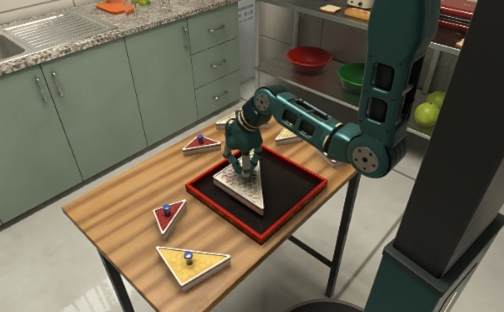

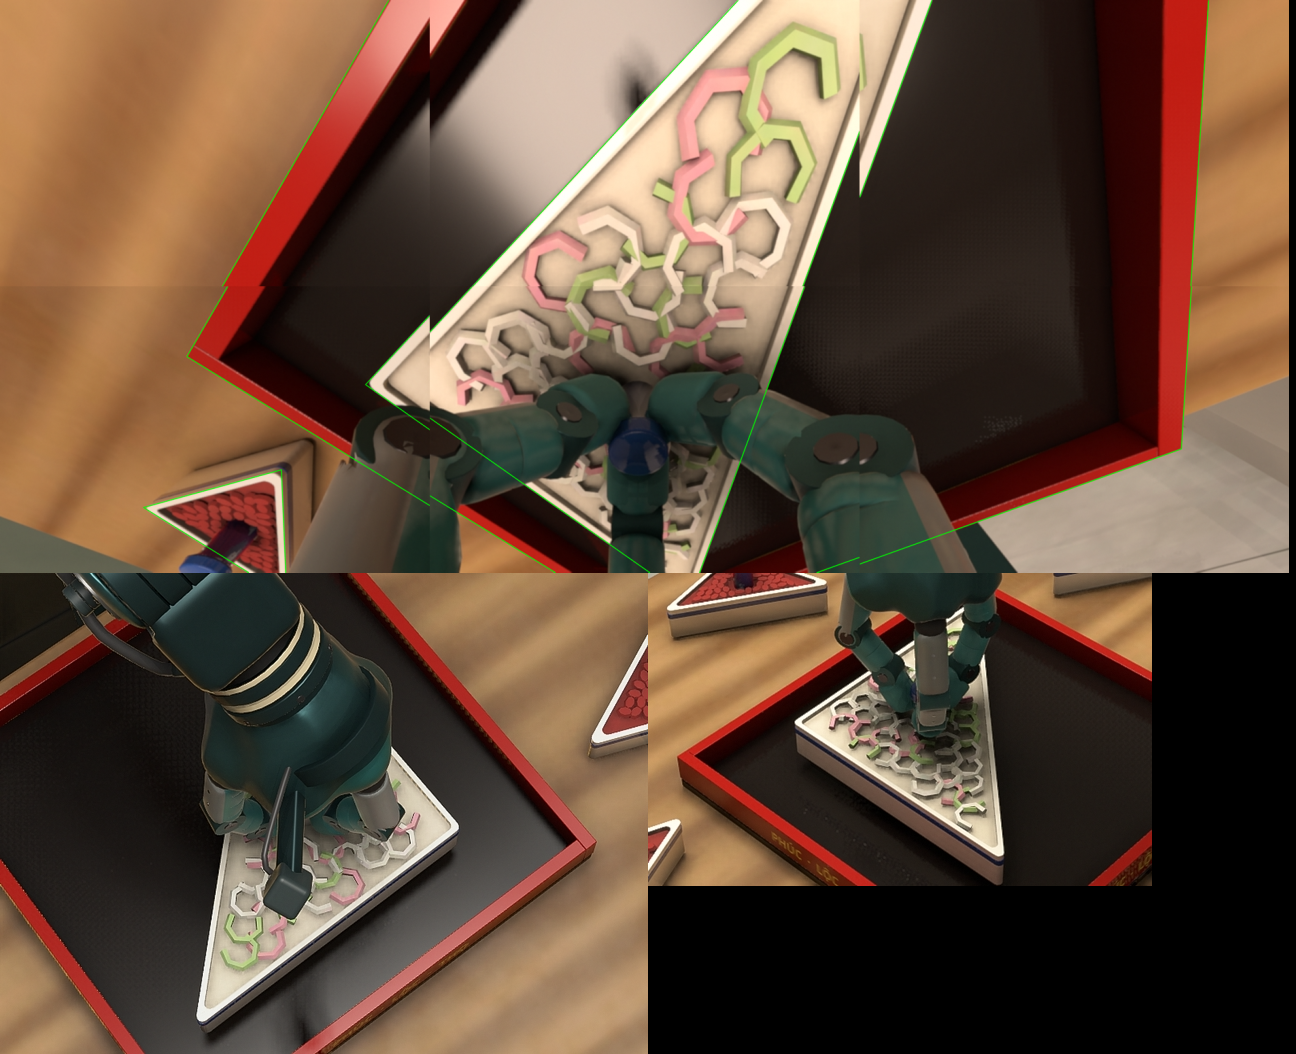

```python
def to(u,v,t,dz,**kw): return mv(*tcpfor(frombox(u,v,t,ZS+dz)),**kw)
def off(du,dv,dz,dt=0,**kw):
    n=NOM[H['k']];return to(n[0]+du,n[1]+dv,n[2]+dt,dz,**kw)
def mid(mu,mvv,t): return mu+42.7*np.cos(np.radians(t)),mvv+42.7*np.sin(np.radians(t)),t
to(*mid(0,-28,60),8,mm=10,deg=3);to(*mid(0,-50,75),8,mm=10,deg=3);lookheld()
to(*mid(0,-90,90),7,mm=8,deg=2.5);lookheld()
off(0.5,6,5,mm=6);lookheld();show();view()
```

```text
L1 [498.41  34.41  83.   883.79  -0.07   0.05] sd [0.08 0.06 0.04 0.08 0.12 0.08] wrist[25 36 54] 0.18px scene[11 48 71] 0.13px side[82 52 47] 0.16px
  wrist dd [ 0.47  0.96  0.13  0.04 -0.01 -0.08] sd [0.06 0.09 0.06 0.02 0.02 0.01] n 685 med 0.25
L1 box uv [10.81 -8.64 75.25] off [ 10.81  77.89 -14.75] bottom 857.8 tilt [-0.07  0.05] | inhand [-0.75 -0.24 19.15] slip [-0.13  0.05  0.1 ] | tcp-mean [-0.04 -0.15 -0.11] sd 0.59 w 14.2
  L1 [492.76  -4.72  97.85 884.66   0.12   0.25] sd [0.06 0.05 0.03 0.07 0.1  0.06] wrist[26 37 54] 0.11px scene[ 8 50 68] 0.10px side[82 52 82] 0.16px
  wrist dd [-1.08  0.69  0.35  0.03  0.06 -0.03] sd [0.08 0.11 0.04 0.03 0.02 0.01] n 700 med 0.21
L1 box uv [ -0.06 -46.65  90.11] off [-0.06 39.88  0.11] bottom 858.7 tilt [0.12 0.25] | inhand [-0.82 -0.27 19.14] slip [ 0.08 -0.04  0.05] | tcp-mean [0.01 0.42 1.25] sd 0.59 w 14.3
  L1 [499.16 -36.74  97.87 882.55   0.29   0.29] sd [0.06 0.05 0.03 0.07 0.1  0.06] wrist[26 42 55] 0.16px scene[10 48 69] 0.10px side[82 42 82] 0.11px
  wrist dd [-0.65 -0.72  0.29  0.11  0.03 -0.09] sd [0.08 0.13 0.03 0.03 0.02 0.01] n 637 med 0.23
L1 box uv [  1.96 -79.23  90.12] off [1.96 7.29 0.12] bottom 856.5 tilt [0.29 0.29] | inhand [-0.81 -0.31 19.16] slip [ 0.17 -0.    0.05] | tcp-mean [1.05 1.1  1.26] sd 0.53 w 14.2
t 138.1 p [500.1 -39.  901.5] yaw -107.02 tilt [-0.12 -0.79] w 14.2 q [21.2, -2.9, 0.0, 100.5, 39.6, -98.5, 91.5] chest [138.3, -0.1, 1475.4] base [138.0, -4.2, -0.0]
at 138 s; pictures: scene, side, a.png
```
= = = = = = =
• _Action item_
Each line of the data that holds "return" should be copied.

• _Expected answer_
def to(u,v,t,dz,**kw): return mv(*tcpfor(frombox(u,v,t,ZS+dz)),**kw)
    n=NOM[H['k']];return to(n[0]+du,n[1]+dv,n[2]+dt,dz,**kw)
def mid(mu,mvv,t): return mu+42.7*np.cos(np.radians(t)),mvv+42.7*np.sin(np.radians(t)),t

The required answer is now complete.